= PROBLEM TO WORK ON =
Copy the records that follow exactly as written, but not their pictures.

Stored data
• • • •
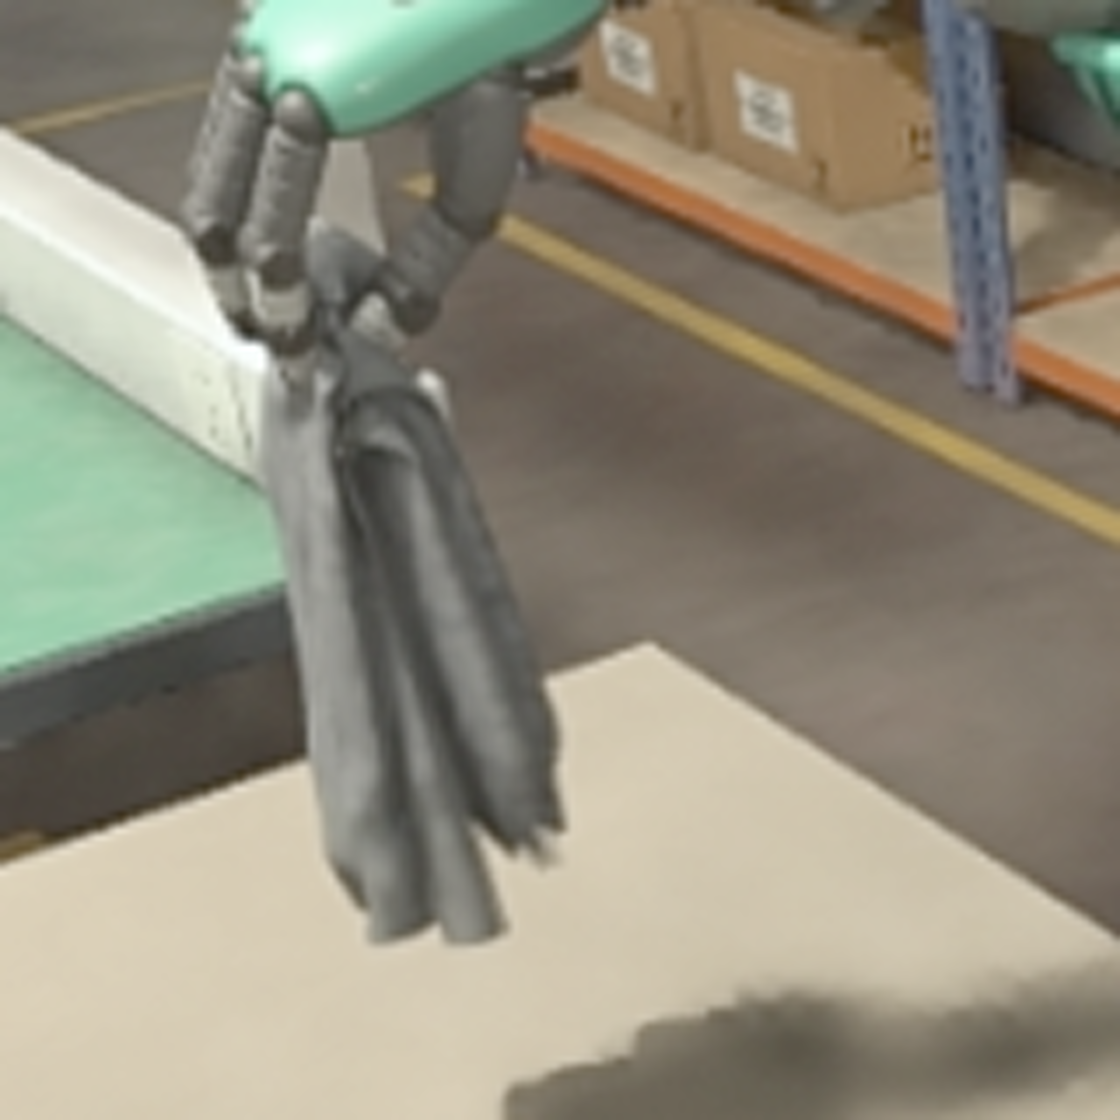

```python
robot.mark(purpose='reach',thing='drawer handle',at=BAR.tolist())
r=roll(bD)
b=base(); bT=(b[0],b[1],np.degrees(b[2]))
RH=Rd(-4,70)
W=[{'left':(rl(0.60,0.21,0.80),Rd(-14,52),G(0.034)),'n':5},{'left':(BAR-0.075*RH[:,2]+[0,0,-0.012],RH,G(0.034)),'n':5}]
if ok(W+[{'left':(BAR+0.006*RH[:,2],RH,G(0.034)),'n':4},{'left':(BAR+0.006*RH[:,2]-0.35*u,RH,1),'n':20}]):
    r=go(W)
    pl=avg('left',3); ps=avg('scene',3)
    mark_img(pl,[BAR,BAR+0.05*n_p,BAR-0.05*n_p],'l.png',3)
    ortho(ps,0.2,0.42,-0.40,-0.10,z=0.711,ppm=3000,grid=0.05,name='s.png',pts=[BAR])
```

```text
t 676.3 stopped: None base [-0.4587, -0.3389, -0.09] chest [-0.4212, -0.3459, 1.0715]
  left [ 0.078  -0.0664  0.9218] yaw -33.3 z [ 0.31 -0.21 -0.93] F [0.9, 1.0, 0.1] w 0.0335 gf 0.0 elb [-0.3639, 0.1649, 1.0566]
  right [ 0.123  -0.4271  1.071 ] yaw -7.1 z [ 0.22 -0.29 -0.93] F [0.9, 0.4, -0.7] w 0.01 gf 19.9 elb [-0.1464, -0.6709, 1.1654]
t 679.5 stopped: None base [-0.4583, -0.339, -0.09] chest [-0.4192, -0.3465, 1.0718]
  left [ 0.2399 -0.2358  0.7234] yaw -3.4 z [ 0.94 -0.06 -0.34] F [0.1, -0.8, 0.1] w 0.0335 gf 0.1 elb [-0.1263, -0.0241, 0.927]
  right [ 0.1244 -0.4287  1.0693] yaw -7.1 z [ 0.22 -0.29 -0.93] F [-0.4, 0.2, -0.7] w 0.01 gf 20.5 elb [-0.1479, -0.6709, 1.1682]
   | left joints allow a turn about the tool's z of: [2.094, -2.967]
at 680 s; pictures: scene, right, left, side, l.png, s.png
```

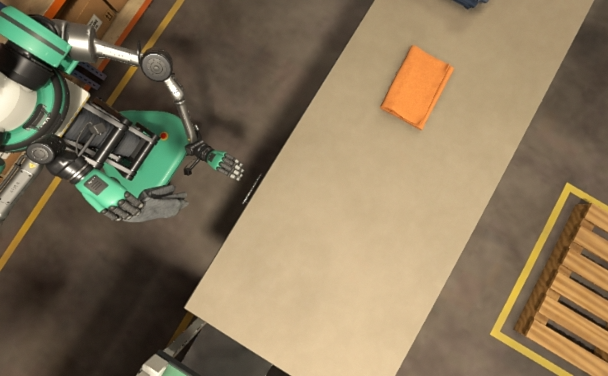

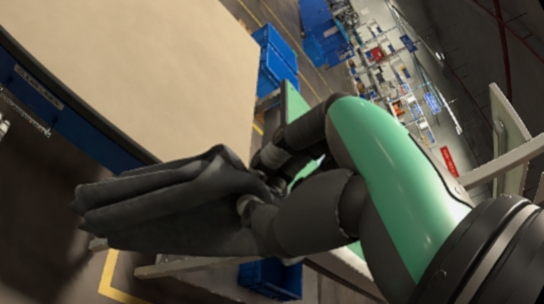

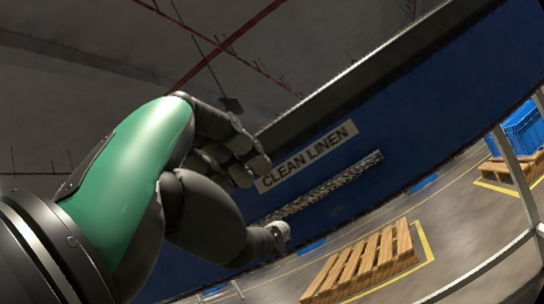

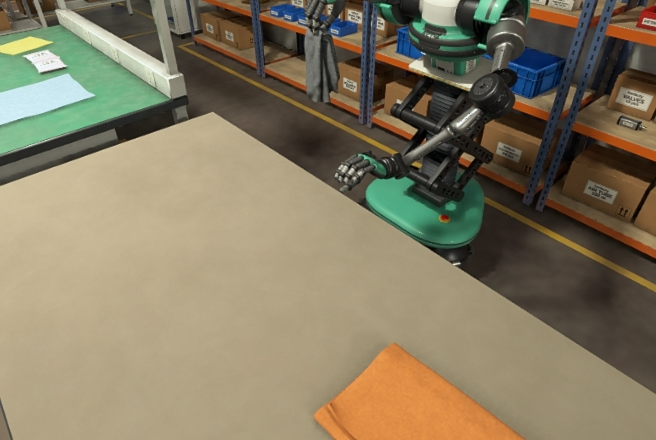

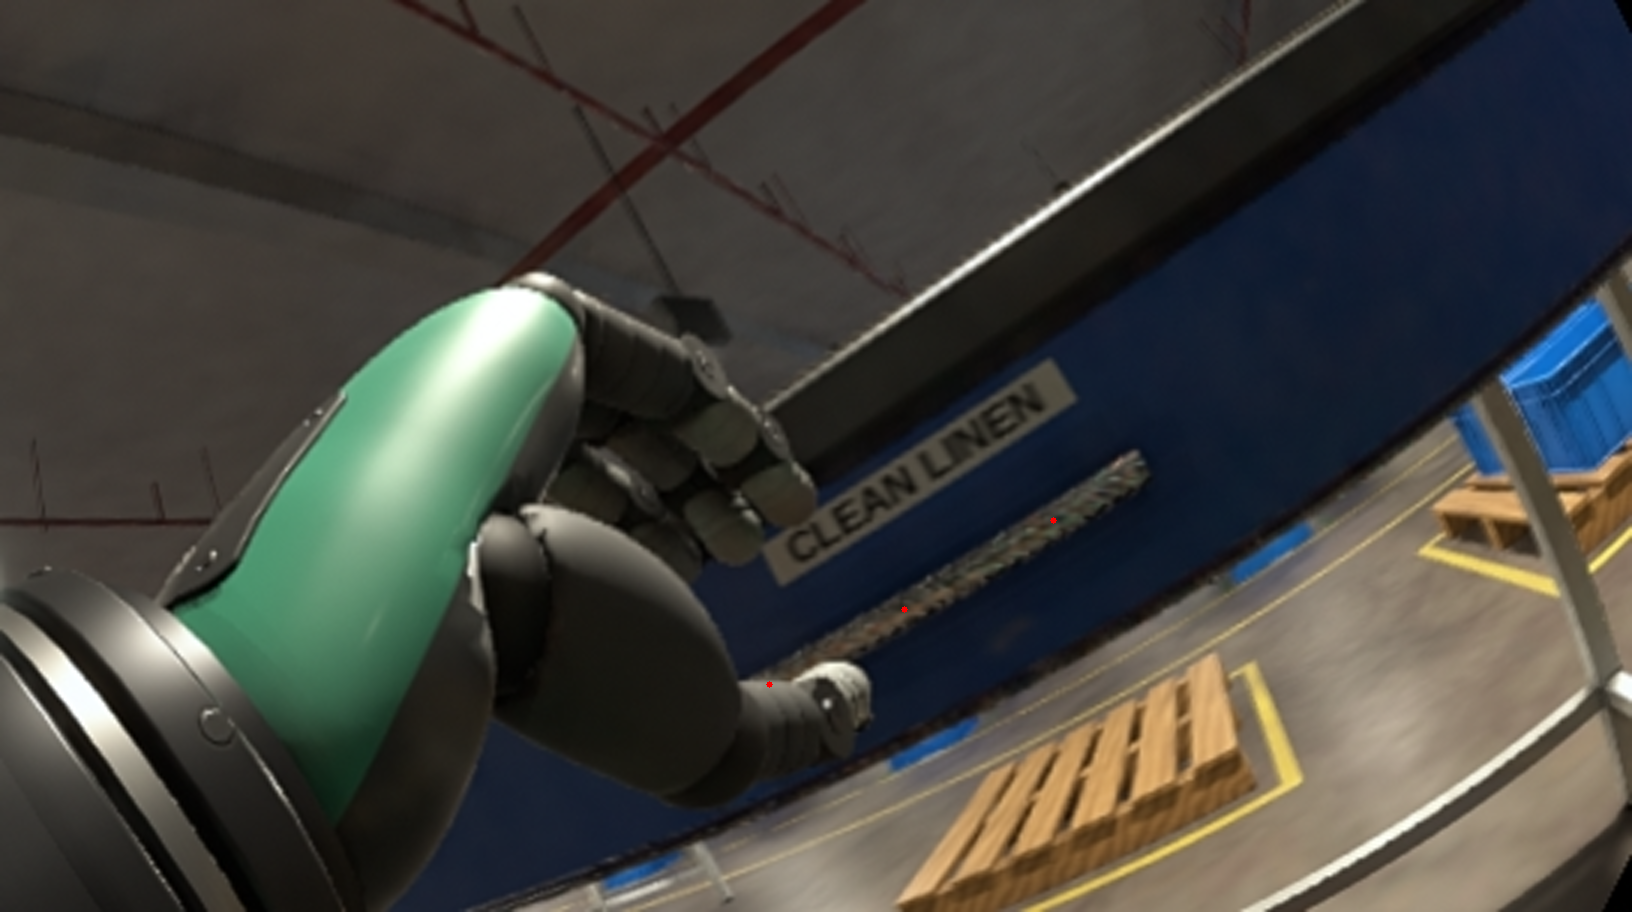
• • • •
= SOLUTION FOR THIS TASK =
```python
robot.mark(purpose='reach',thing='drawer handle',at=BAR.tolist())
r=roll(bD)
b=base(); bT=(b[0],b[1],np.degrees(b[2]))
RH=Rd(-4,70)
W=[{'left':(rl(0.60,0.21,0.80),Rd(-14,52),G(0.034)),'n':5},{'left':(BAR-0.075*RH[:,2]+[0,0,-0.012],RH,G(0.034)),'n':5}]
if ok(W+[{'left':(BAR+0.006*RH[:,2],RH,G(0.034)),'n':4},{'left':(BAR+0.006*RH[:,2]-0.35*u,RH,1),'n':20}]):
    r=go(W)
    pl=avg('left',3); ps=avg('scene',3)
    mark_img(pl,[BAR,BAR+0.05*n_p,BAR-0.05*n_p],'l.png',3)
    ortho(ps,0.2,0.42,-0.40,-0.10,z=0.711,ppm=3000,grid=0.05,name='s.png',pts=[BAR])
```

```text
t 676.3 stopped: None base [-0.4587, -0.3389, -0.09] chest [-0.4212, -0.3459, 1.0715]
  left [ 0.078  -0.0664  0.9218] yaw -33.3 z [ 0.31 -0.21 -0.93] F [0.9, 1.0, 0.1] w 0.0335 gf 0.0 elb [-0.3639, 0.1649, 1.0566]
  right [ 0.123  -0.4271  1.071 ] yaw -7.1 z [ 0.22 -0.29 -0.93] F [0.9, 0.4, -0.7] w 0.01 gf 19.9 elb [-0.1464, -0.6709, 1.1654]
t 679.5 stopped: None base [-0.4583, -0.339, -0.09] chest [-0.4192, -0.3465, 1.0718]
  left [ 0.2399 -0.2358  0.7234] yaw -3.4 z [ 0.94 -0.06 -0.34] F [0.1, -0.8, 0.1] w 0.0335 gf 0.1 elb [-0.1263, -0.0241, 0.927]
  right [ 0.1244 -0.4287  1.0693] yaw -7.1 z [ 0.22 -0.29 -0.93] F [-0.4, 0.2, -0.7] w 0.01 gf 20.5 elb [-0.1479, -0.6709, 1.1682]
   | left joints allow a turn about the tool's z of: [2.094, -2.967]
at 680 s; pictures: scene, right, left, side, l.png, s.png
```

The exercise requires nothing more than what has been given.